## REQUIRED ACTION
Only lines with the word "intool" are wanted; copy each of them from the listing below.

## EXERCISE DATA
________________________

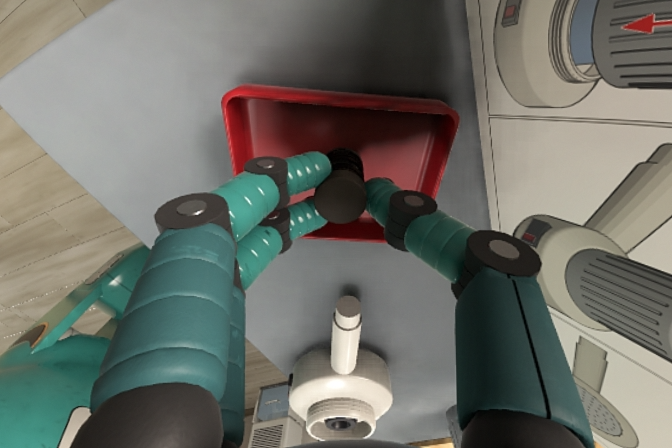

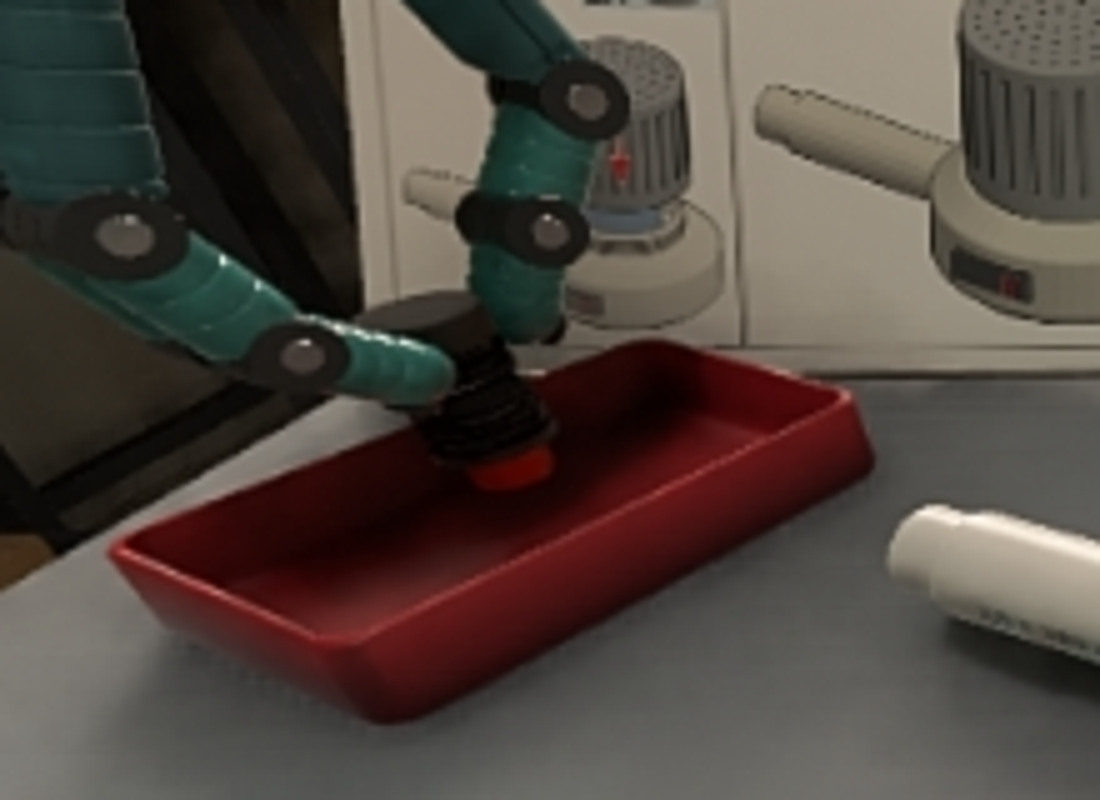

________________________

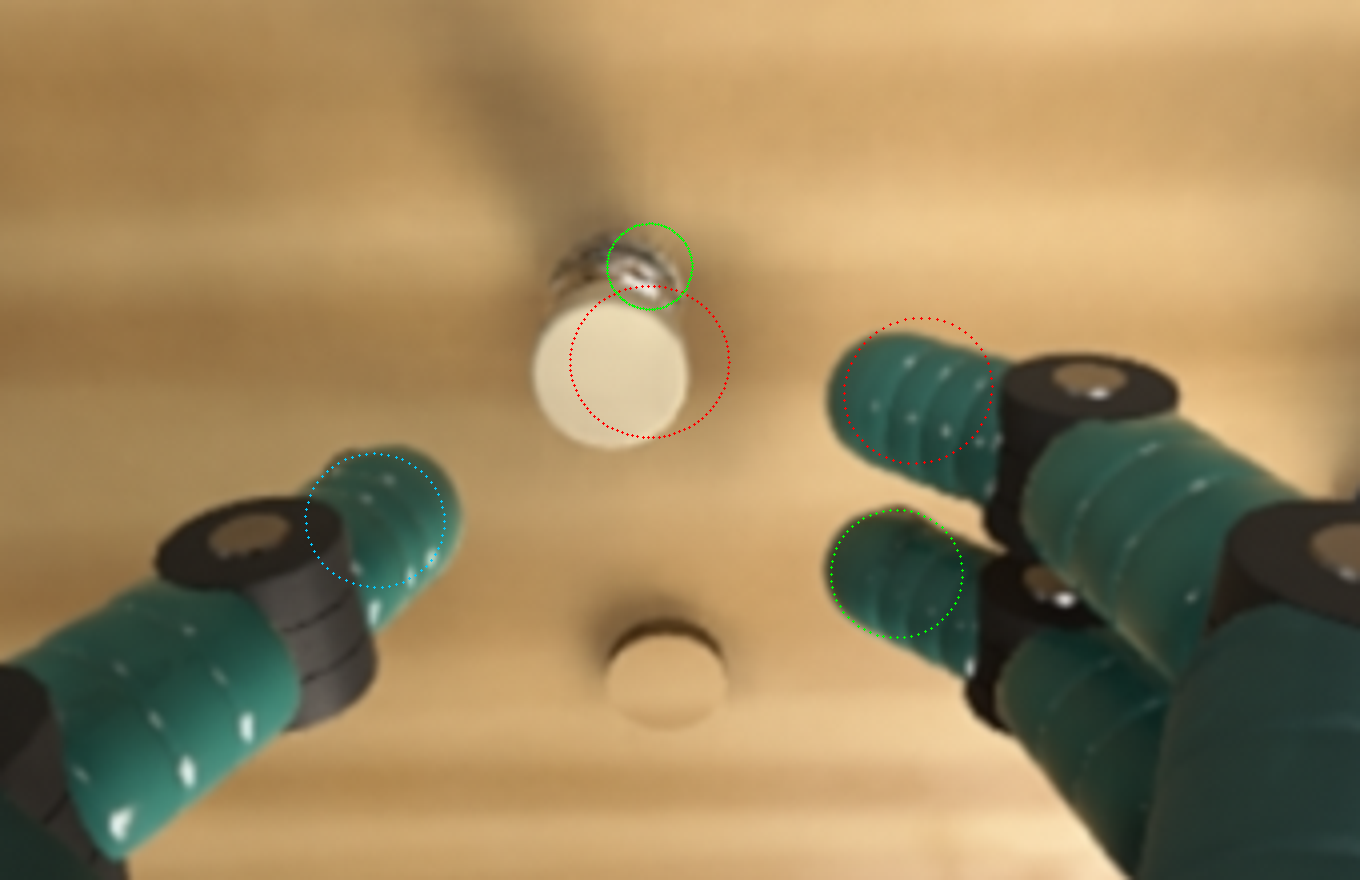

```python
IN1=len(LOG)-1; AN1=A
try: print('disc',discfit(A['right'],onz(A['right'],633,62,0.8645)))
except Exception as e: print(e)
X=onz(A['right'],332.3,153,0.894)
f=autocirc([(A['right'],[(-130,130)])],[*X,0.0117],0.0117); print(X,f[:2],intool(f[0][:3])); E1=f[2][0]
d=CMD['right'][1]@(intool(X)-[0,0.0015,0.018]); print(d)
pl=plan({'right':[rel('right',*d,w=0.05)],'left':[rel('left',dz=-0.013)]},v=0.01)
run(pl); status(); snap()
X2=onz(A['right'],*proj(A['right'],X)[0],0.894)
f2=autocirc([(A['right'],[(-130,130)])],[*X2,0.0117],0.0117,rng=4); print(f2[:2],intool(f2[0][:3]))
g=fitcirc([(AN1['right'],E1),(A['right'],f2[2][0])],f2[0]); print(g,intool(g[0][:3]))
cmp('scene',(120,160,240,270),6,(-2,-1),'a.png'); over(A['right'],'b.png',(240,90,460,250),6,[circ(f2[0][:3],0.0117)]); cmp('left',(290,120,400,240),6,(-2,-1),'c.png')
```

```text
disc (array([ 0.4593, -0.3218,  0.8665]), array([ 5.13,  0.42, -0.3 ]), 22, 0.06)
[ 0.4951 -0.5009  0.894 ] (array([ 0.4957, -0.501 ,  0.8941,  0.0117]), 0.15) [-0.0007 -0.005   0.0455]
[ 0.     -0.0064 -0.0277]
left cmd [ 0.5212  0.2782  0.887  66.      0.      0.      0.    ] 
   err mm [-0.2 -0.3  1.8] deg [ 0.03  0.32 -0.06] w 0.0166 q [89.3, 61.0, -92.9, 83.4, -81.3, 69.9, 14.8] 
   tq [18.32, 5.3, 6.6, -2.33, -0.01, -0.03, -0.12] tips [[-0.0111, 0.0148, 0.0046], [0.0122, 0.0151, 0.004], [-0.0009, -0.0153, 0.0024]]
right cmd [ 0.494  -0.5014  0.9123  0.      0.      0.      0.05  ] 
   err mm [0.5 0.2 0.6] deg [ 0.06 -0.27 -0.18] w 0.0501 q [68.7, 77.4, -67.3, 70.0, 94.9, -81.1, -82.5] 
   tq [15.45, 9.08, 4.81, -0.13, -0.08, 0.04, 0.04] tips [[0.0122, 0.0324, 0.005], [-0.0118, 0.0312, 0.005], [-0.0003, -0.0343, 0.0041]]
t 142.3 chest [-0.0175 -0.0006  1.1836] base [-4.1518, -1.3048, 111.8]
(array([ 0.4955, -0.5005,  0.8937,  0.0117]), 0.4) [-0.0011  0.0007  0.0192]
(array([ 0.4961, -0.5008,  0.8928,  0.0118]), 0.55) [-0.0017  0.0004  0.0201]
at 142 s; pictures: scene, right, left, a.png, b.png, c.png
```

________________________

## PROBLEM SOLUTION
f=autocirc([(A['right'],[(-130,130)])],[*X,0.0117],0.0117); print(X,f[:2],intool(f[0][:3])); E1=f[2][0]
d=CMD['right'][1]@(intool(X)-[0,0.0015,0.018]); print(d)
f2=autocirc([(A['right'],[(-130,130)])],[*X2,0.0117],0.0117,rng=4); print(f2[:2],intool(f2[0][:3]))
g=fitcirc([(AN1['right'],E1),(A['right'],f2[2][0])],f2[0]); print(g,intool(g[0][:3]))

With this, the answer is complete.